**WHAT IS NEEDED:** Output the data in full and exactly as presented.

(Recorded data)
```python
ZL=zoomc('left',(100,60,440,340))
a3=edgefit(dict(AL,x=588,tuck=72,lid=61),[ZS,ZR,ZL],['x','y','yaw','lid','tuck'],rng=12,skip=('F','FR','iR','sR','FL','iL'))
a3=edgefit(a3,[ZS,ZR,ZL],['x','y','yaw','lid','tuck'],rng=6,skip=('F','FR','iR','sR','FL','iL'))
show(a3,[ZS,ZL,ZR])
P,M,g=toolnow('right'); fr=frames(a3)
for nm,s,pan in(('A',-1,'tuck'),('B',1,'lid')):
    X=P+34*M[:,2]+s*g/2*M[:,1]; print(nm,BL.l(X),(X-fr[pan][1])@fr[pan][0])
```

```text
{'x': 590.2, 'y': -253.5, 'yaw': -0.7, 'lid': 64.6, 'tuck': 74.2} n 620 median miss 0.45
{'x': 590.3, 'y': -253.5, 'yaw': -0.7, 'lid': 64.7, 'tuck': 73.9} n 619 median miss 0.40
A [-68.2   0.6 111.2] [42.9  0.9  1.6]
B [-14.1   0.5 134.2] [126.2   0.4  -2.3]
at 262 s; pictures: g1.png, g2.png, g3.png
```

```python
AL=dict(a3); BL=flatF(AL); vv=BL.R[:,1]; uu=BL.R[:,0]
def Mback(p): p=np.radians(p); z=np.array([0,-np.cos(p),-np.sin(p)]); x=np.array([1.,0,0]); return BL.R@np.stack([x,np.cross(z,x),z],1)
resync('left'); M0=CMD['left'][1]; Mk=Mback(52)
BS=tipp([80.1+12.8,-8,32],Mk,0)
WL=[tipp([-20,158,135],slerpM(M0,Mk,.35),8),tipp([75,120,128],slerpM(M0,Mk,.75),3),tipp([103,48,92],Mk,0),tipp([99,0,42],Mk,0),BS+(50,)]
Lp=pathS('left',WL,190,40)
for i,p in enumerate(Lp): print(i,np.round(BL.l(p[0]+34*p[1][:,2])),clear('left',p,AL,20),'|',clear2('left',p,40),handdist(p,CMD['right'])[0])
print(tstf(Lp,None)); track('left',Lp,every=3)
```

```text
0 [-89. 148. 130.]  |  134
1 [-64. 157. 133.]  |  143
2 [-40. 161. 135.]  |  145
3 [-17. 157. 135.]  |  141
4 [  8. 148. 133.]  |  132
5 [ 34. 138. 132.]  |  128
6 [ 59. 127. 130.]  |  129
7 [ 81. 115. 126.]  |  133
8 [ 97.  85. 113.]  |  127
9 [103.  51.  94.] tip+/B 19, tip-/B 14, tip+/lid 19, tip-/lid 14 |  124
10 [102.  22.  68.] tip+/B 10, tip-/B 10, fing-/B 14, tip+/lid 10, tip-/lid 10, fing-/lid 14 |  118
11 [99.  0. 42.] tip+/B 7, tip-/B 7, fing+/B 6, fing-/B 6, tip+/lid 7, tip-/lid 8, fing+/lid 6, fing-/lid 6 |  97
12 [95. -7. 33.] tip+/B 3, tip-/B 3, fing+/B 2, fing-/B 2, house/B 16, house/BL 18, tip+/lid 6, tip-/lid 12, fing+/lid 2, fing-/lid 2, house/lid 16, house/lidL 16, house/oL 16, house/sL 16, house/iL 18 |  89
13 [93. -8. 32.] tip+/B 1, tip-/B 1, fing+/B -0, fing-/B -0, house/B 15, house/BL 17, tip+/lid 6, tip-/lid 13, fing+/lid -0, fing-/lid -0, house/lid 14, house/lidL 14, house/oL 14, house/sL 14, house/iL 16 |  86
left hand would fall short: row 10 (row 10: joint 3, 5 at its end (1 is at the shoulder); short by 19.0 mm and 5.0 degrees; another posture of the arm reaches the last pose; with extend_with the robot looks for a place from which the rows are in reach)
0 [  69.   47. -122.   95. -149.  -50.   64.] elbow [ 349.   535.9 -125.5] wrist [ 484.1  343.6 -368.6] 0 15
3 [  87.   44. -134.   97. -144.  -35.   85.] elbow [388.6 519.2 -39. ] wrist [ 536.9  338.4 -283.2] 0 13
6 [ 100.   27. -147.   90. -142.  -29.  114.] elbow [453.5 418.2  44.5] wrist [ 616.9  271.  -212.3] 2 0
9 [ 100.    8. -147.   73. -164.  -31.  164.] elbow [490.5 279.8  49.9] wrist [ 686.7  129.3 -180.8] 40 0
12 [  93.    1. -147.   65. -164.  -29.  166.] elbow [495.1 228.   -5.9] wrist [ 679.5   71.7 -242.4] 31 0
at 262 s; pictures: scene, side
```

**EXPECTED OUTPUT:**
```python
ZL=zoomc('left',(100,60,440,340))
a3=edgefit(dict(AL,x=588,tuck=72,lid=61),[ZS,ZR,ZL],['x','y','yaw','lid','tuck'],rng=12,skip=('F','FR','iR','sR','FL','iL'))
a3=edgefit(a3,[ZS,ZR,ZL],['x','y','yaw','lid','tuck'],rng=6,skip=('F','FR','iR','sR','FL','iL'))
show(a3,[ZS,ZL,ZR])
P,M,g=toolnow('right'); fr=frames(a3)
for nm,s,pan in(('A',-1,'tuck'),('B',1,'lid')):
    X=P+34*M[:,2]+s*g/2*M[:,1]; print(nm,BL.l(X),(X-fr[pan][1])@fr[pan][0])
```

```text
{'x': 590.2, 'y': -253.5, 'yaw': -0.7, 'lid': 64.6, 'tuck': 74.2} n 620 median miss 0.45
{'x': 590.3, 'y': -253.5, 'yaw': -0.7, 'lid': 64.7, 'tuck': 73.9} n 619 median miss 0.40
A [-68.2   0.6 111.2] [42.9  0.9  1.6]
B [-14.1   0.5 134.2] [126.2   0.4  -2.3]
at 262 s; pictures: g1.png, g2.png, g3.png
```

```python
AL=dict(a3); BL=flatF(AL); vv=BL.R[:,1]; uu=BL.R[:,0]
def Mback(p): p=np.radians(p); z=np.array([0,-np.cos(p),-np.sin(p)]); x=np.array([1.,0,0]); return BL.R@np.stack([x,np.cross(z,x),z],1)
resync('left'); M0=CMD['left'][1]; Mk=Mback(52)
BS=tipp([80.1+12.8,-8,32],Mk,0)
WL=[tipp([-20,158,135],slerpM(M0,Mk,.35),8),tipp([75,120,128],slerpM(M0,Mk,.75),3),tipp([103,48,92],Mk,0),tipp([99,0,42],Mk,0),BS+(50,)]
Lp=pathS('left',WL,190,40)
for i,p in enumerate(Lp): print(i,np.round(BL.l(p[0]+34*p[1][:,2])),clear('left',p,AL,20),'|',clear2('left',p,40),handdist(p,CMD['right'])[0])
print(tstf(Lp,None)); track('left',Lp,every=3)
```

```text
0 [-89. 148. 130.]  |  134
1 [-64. 157. 133.]  |  143
2 [-40. 161. 135.]  |  145
3 [-17. 157. 135.]  |  141
4 [  8. 148. 133.]  |  132
5 [ 34. 138. 132.]  |  128
6 [ 59. 127. 130.]  |  129
7 [ 81. 115. 126.]  |  133
8 [ 97.  85. 113.]  |  127
9 [103.  51.  94.] tip+/B 19, tip-/B 14, tip+/lid 19, tip-/lid 14 |  124
10 [102.  22.  68.] tip+/B 10, tip-/B 10, fing-/B 14, tip+/lid 10, tip-/lid 10, fing-/lid 14 |  118
11 [99.  0. 42.] tip+/B 7, tip-/B 7, fing+/B 6, fing-/B 6, tip+/lid 7, tip-/lid 8, fing+/lid 6, fing-/lid 6 |  97
12 [95. -7. 33.] tip+/B 3, tip-/B 3, fing+/B 2, fing-/B 2, house/B 16, house/BL 18, tip+/lid 6, tip-/lid 12, fing+/lid 2, fing-/lid 2, house/lid 16, house/lidL 16, house/oL 16, house/sL 16, house/iL 18 |  89
13 [93. -8. 32.] tip+/B 1, tip-/B 1, fing+/B -0, fing-/B -0, house/B 15, house/BL 17, tip+/lid 6, tip-/lid 13, fing+/lid -0, fing-/lid -0, house/lid 14, house/lidL 14, house/oL 14, house/sL 14, house/iL 16 |  86
left hand would fall short: row 10 (row 10: joint 3, 5 at its end (1 is at the shoulder); short by 19.0 mm and 5.0 degrees; another posture of the arm reaches the last pose; with extend_with the robot looks for a place from which the rows are in reach)
0 [  69.   47. -122.   95. -149.  -50.   64.] elbow [ 349.   535.9 -125.5] wrist [ 484.1  343.6 -368.6] 0 15
3 [  87.   44. -134.   97. -144.  -35.   85.] elbow [388.6 519.2 -39. ] wrist [ 536.9  338.4 -283.2] 0 13
6 [ 100.   27. -147.   90. -142.  -29.  114.] elbow [453.5 418.2  44.5] wrist [ 616.9  271.  -212.3] 2 0
9 [ 100.    8. -147.   73. -164.  -31.  164.] elbow [490.5 279.8  49.9] wrist [ 686.7  129.3 -180.8] 40 0
12 [  93.    1. -147.   65. -164.  -29.  166.] elbow [495.1 228.   -5.9] wrist [ 679.5   71.7 -242.4] 31 0
at 262 s; pictures: scene, side
```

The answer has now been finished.